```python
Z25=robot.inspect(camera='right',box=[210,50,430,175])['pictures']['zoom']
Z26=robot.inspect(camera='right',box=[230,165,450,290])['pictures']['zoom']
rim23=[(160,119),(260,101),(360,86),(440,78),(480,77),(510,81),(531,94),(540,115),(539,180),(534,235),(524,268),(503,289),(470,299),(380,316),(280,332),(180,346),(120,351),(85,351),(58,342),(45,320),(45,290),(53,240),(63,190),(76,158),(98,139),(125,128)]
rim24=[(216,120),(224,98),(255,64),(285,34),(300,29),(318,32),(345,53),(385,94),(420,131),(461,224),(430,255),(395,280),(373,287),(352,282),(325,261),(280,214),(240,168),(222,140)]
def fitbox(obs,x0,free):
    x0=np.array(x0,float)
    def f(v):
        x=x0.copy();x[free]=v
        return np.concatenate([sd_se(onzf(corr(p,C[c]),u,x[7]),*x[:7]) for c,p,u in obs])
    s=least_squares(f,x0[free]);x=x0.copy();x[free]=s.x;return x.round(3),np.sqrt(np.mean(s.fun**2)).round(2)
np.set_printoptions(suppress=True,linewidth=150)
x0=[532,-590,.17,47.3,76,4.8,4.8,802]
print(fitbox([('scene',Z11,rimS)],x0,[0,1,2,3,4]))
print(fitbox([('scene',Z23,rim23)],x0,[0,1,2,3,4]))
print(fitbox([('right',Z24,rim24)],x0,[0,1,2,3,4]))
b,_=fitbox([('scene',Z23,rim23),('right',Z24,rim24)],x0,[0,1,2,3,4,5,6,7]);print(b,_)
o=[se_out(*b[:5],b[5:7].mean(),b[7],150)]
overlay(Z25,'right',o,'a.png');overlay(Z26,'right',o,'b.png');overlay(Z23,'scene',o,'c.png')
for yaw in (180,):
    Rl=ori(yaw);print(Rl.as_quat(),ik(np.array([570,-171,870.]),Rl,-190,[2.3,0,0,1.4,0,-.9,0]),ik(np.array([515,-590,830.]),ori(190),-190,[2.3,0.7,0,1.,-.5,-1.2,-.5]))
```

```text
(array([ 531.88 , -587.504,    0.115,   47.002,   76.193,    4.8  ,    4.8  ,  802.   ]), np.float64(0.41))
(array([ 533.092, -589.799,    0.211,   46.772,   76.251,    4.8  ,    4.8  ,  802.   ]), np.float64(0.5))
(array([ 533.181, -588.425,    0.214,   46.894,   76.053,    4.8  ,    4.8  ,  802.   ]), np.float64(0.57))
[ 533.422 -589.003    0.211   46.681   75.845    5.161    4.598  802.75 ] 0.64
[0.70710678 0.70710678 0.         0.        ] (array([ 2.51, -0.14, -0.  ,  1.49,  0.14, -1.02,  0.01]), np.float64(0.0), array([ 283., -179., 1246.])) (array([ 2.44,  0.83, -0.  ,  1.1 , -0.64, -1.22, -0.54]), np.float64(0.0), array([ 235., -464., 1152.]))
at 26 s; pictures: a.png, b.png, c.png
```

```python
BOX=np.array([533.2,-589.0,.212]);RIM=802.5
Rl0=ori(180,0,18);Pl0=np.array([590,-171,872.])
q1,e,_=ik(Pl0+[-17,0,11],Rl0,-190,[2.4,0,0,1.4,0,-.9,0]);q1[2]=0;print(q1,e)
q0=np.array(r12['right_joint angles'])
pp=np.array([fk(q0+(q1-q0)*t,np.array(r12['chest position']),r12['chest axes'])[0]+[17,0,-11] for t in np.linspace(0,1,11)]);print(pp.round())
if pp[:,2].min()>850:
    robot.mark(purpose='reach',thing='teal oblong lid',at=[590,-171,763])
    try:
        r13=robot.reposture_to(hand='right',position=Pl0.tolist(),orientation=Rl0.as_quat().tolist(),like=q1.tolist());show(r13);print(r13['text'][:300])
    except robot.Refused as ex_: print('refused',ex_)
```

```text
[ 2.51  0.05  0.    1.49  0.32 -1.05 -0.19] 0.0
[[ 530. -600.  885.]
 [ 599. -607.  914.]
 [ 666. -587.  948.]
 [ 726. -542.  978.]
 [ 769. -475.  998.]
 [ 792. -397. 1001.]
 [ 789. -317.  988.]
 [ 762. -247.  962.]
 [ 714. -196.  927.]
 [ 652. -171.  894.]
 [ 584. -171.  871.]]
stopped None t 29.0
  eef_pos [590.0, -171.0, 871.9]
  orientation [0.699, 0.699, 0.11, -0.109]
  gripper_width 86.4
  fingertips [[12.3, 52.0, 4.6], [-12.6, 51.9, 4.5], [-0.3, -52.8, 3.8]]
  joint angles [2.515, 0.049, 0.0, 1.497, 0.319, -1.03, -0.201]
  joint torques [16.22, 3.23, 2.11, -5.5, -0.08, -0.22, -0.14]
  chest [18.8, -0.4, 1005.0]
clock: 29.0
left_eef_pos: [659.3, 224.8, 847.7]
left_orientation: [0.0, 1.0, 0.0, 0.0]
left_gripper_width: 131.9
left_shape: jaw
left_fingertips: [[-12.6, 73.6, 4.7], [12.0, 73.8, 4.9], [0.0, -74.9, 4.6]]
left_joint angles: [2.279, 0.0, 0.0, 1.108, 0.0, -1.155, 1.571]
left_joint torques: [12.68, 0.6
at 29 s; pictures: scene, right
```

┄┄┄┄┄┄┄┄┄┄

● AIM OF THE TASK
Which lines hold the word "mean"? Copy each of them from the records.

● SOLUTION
    s=least_squares(f,x0[free]);x=x0.copy();x[free]=s.x;return x.round(3),np.sqrt(np.mean(s.fun**2)).round(2)
o=[se_out(*b[:5],b[5:7].mean(),b[7],150)]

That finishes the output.